Antes que o Dia Não Acabe


Era 19-01-1982, eu estava em Madrid com uma mochila nas costas, quando consegui um telefone público quebrado para ligar para casa. Naquela época, um telefonema internacional era caríssimo. Na ligação, soube que Elis Regina tinha morrido, e que receberia um exemplar da Revista Veja que minha mãe havia mandado para um endereço em Paris.


Viajar pela Europa com um passe de trem era um luxo, naquele tempo em que tudo era pouco acessível. Viajar à noite tinha a vantagem de se economizar uma noite de dormida.


Por ter vivido este tempo, talvez seja a razão de ser tão sensível à uma trilogia de filmes sobre um casal que se conhece em um trem de Budapeste a Viena.


O primeiro filme, de 1995, chama-se “Antes do Amanhecer” (“Before Sunrise”). Ele americano e Ela francesa resolvem passar um dia juntos em Viena, já que ele tinha um vôo para os EUA na manhã do dia seguinte. O roteiro é perfeito, porque estas situações únicas de encontros realmente acontecem quando se é jovem, sem lenço e sem documento. Acontecem quando não se tem quase passado, e o futuro está muito distante. O “small talk” é interessante quando se tem 23 anos, e até mesmo profundo. Mochilando, sem cama certa ou mesmo banho, a paixão parece que aflora mais rápido. Amizades de viagem são profundas mas efêmeras.

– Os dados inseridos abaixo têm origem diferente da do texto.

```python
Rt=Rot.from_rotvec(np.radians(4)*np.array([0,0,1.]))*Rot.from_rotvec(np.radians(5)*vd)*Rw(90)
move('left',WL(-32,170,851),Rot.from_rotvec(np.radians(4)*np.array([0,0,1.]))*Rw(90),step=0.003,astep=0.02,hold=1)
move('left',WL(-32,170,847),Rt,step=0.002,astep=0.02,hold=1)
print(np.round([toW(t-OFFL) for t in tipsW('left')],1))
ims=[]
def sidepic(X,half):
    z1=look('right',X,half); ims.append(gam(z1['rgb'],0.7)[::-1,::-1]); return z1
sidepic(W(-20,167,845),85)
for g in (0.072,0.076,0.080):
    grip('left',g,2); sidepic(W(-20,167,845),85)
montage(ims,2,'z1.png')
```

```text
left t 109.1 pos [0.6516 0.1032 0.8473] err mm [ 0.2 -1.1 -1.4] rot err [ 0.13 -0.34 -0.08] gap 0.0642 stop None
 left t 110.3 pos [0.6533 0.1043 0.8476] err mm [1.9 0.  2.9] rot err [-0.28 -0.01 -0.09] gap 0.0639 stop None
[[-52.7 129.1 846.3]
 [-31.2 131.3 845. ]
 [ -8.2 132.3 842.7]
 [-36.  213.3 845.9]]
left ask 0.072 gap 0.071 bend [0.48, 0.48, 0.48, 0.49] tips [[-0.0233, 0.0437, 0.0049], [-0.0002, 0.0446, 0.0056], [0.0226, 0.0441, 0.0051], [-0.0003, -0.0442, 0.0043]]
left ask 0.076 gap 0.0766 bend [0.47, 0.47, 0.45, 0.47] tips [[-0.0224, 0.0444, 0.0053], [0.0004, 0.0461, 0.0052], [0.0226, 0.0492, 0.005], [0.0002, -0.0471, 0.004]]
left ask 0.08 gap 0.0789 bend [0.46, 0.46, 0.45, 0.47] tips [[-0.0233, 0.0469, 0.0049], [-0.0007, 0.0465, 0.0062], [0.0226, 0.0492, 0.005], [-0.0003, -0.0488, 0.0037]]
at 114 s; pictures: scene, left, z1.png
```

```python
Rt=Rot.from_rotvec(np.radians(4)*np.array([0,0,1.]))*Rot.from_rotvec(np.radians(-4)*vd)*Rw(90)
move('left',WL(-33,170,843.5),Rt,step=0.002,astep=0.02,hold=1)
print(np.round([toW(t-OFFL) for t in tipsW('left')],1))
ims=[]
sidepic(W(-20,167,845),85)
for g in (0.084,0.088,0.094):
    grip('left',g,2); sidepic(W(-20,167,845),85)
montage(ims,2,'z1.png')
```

Em 2004 ambos os atores, agora com 32 anos de idade, voltam à cena com o “Antes do Por do Sol” (“Before Sunset”), e encontram-se em Paris. O tempo já deixou marcas nos seus rostos, além de compromissos com a vida. Os dois sabem que aquele dia em 1995 foi especial, e revivê-lo, mesmo que por poucas horas, é sempre excitante. Os diálogos são perfeitos e, provavelmente, vc se reconhecerá em algumas situações. Todos temos, dentro do coração, pequenas caixinhas onde guardamos as jóias de momentos. Essas caixas abrem-se, às vezes, apenas com cheiros, imagens, palavras e qualquer coisa que nos remetam à momentos especiais da vida. Aos 32 anos, Ela já sabe como a abelha rainha dança para dar o ápice e a morte ao zangão.


Em 2013 completam a trilogia com "Antes da Meia-noite" ("Before Midnight"). Aos 41 anos, casados, com filhos, e em férias de verão numa ilha grega, vivem os dramas típicos de alguns casais: família, trabalho dele e a vontade de trabalhar dela. O relacionamento a dois é uma construção diária, e dá um trabalho que só o amor justifica.


A trilogia é o retrato da geração com 50-65 anos de idade que lidera o mundo atual. Portanto, se quiser nos entender, assista aos 3 filmes, prestando atenção nos diálogos. A vantagem adicional é que ambos os atores representam o que são de fato, no momento de tempo de cada filme.

Assistir na sequência, como se fosse uma série, tem o mesmo efeito daquelas câmeras dos naturalistas que ficam filmando o pico das montanhas, ao longo de um ano, para depois passarem o filme rapidamente, de modo a conseguirmos ver como evolui a natureza ao longo do tempo e estações.


Eu confesso que, às vezes, tenho a dúvida se minha admiração por esta trilogia é por uma questão antropológica, ou nostálgica, ou simplesmente porque sou um romântico incorrigível.

Antes que eu me vá preciso dar este testemunho: A maior conquista da vida é a jornada que vc faz, construindo relações com pessoas que enriquecem o seu ser, e são a matéria-prima para formar seu grande patrimônio, que se revelará nos atos futuros de seus filhos.